The Department of State on Wednesday announced it’s offering a reward of up to $10 million for information that would help discover or locate cyber actors linked to Blackcat.
UnitedHealth said Wednesday that it’s “still determining the content of the information that was taken by the threat actor.” The corporate said a “leading vendor” is analyzing the affected data. United Health is working closely with law enforcement and third parties like Palo Alto Networks and Google’s Mandiant to assess the attack.
“We proceed to be vigilant, and to date haven’t seen evidence of any data having been published on the net,” UnitedHealth said. “And we’re committed to providing appropriate support to people whose data is found to have been compromised.”
Rep. Jamie Raskin, D-Md., rating member of the House Committee on Oversight and Accountability, wrote a letter to UnitedHealth CEO Andrew Witty on Monday requesting information in regards to the “scope and extent” of the breach.
Raskin asked Witty for details about when Change Healthcare notified its clients in regards to the breach, what specific infrastructure and knowledge was targeted and what cybersecurity procedures the corporate has in place.

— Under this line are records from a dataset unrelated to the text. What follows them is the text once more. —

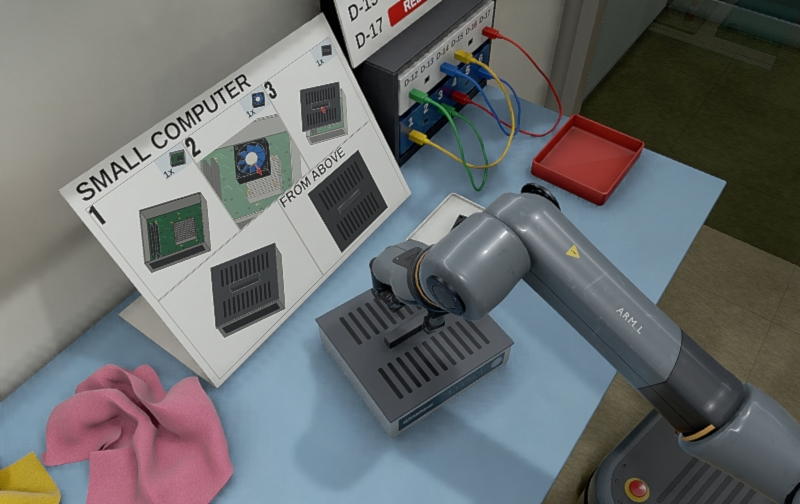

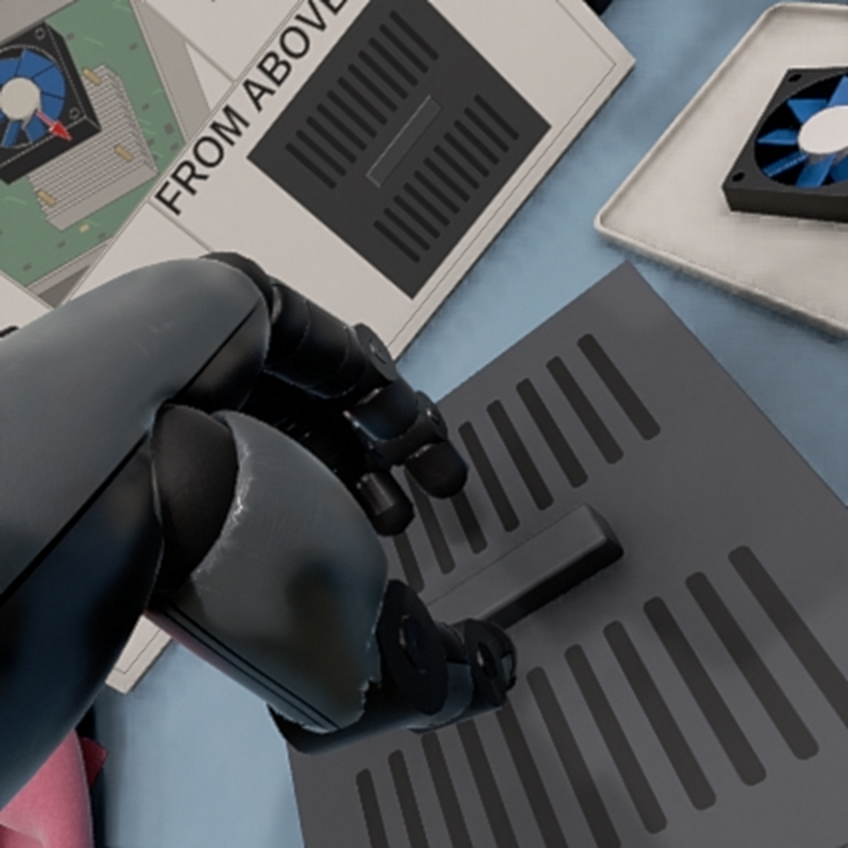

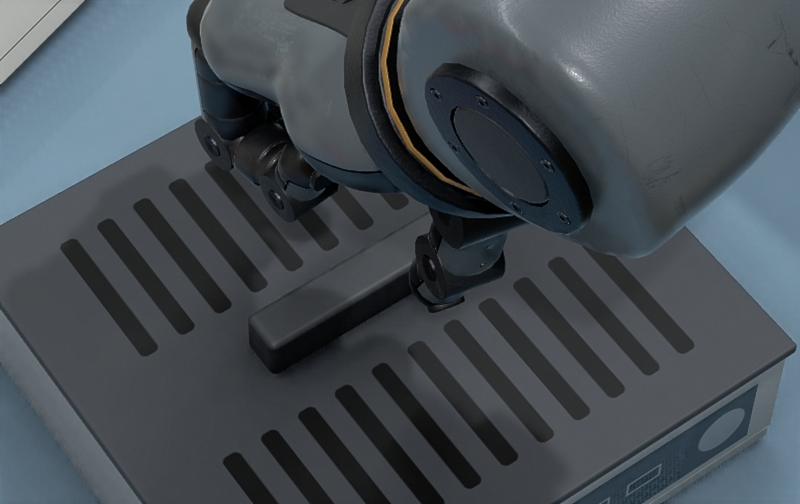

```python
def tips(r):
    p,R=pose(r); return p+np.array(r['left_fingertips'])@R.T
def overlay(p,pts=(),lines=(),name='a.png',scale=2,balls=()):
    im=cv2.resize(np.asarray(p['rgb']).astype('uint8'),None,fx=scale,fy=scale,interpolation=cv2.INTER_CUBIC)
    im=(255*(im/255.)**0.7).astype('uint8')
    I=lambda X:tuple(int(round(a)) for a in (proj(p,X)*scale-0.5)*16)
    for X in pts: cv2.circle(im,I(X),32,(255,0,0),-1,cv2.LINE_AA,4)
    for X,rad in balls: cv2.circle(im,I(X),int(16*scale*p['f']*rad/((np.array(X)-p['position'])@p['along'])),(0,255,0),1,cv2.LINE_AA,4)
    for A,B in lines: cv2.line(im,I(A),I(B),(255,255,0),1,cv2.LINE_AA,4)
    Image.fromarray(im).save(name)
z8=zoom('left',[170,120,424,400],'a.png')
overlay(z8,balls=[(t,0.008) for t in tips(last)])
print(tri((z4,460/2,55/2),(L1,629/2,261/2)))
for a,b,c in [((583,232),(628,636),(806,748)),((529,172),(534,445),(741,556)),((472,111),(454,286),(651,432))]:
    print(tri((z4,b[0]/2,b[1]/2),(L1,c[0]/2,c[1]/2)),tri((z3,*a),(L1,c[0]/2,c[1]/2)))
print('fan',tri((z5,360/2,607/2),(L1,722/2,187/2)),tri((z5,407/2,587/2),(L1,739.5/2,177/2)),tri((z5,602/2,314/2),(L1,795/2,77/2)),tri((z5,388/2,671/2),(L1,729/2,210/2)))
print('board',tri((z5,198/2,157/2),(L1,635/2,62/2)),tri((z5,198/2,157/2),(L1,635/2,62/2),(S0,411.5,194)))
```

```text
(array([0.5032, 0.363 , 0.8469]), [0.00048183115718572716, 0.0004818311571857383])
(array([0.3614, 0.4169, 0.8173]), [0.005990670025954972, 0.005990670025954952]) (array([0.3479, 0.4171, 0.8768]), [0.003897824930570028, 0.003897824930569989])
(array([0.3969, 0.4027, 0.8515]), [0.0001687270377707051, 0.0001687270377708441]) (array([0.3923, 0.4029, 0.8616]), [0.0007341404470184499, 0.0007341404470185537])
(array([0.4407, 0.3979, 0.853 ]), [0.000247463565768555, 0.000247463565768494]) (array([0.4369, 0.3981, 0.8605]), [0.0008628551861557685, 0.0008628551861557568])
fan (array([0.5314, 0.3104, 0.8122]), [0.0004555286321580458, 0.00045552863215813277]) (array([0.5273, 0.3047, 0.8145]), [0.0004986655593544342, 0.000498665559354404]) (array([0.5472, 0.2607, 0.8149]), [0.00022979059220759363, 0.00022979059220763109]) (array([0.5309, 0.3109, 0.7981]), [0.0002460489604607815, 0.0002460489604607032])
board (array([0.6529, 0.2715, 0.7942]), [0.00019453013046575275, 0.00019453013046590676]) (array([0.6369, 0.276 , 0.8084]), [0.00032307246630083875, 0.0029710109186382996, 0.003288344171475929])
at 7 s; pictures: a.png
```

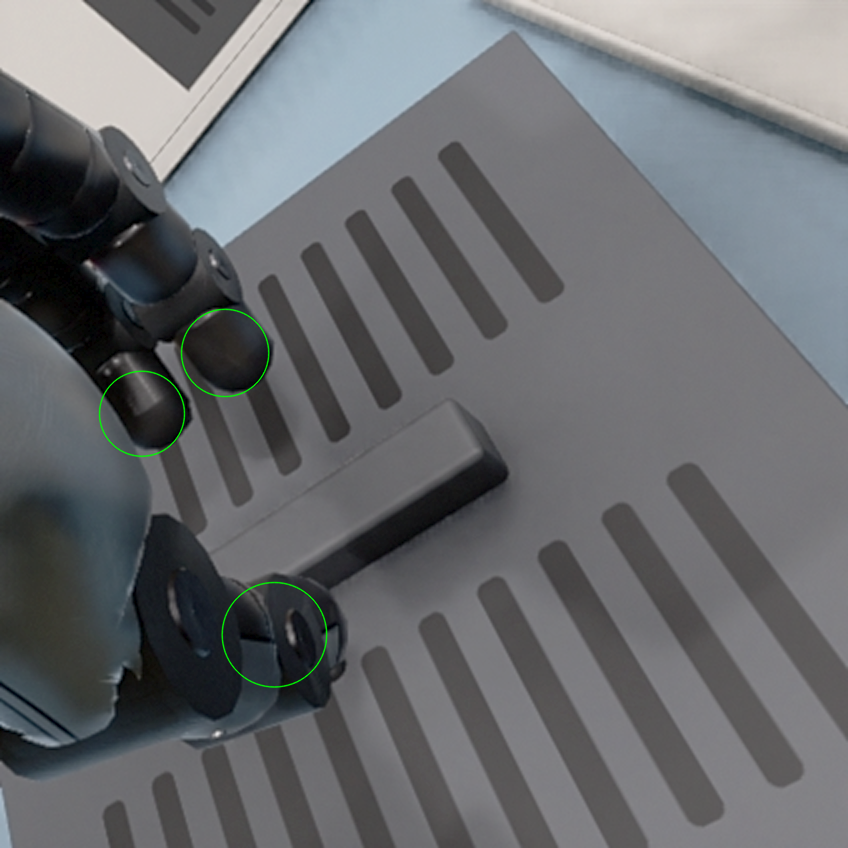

The committee requested written responses “no later” than April 8.
“Given your organization’s dominant position within the nation’s health care and medical health insurance industry, Change Healthcare’s prolonged outage in consequence of the cyberattack has already had ‘significant and far-reaching’ consequences,” Raskin wrote.
The Biden administration also launched an investigation into UnitedHealth earlier this month due to the “unprecedented magnitude of the cyberattack,” according to a press release.